On Sunday I was feeling like this- And wrote this in my journal-
Today I am feeling so blessed with kindness that it humbles and strengthens me. I have felt supported and loved by many and I appreciate it. I need the strength. I don't want to feel so leveled by this...this... invasion. I know that this trauma is a small thing in the grand scheme of life, a hiccup really, I KNOW that but I still feel so very sad about it. I know that it could have been so much worse. The thieves could have hurt my dog or vandalized my home and I can't help but think what could have happened if Jon had stayed home with Caden who wasn't feeling well. I am so grateful that my family is safe, healthy, and whole. I still feel like there is this dark cloud hanging over me though. I will be doing something and it hits me again that someone out there may have been watching my home, seen as my family finished breakfast and gathered our belongings and left for church. They know where I live. They entered the sacred space that is our home. Did they touch Danali's baby blanket that was laying on the kitchen chair? Did they step on the "Bartlett Family Goals" sheet that fell to the floor. When they stood in the stillness of my home, did their gazes linger on the family photos hanging on the wall? Did they think of the family that had just left and wondered with every sound if we had suddenly returned? What went through their minds? Were they elated at their daring for entering a space that didn't welcome them or was there a moment of hesitation?
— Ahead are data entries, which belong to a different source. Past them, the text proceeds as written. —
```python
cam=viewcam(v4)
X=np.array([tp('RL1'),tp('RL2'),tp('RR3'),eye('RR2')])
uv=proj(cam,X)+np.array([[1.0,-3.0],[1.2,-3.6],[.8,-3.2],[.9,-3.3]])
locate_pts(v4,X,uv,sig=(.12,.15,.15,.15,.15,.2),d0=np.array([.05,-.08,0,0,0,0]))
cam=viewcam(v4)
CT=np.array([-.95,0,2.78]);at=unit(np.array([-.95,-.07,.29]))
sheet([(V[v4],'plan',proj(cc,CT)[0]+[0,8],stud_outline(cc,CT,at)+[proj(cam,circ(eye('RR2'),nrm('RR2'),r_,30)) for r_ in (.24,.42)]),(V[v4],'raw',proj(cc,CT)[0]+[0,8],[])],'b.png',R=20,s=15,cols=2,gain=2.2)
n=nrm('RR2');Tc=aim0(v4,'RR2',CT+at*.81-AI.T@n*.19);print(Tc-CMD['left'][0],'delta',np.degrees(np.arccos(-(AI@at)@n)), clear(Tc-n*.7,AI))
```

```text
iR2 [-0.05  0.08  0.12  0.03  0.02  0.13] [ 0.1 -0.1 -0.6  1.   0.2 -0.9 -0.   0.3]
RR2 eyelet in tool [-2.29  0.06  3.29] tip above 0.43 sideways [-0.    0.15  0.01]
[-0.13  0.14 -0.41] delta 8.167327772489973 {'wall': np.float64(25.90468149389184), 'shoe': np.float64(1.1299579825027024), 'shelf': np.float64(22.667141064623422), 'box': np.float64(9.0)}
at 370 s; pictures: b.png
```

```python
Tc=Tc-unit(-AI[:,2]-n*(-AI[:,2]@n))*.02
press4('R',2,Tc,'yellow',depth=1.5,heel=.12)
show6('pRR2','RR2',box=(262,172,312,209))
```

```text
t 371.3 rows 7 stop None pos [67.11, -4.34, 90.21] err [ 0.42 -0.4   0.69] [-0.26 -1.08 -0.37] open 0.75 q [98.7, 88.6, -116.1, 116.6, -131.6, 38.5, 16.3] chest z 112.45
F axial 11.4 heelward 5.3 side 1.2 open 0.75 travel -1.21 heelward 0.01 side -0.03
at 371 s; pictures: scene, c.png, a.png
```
What bothers me most as I sit here and think of those who did this to my family, I know that they are not thinking of us. I will think of them for years to come. Every time I pull out my children's baby books and there is a pang of sadness for the loss of Danali's first year, I will think of them. When I recall how the direction of my business changed, I will think of them. They will never think of me. They will never have a moment of regret. This little stint of breaking and entering will probably barely even register as a memory for them. It is so unfair. So unjust. I guess all I can do to make this whole situation a productive experience is to learn what ever lessons I can from it. Grow from it. Not allow this pain to be in vain. Find the wisdom in it. But, I will have work on that tomorrow, tonight I am just too tired and sad.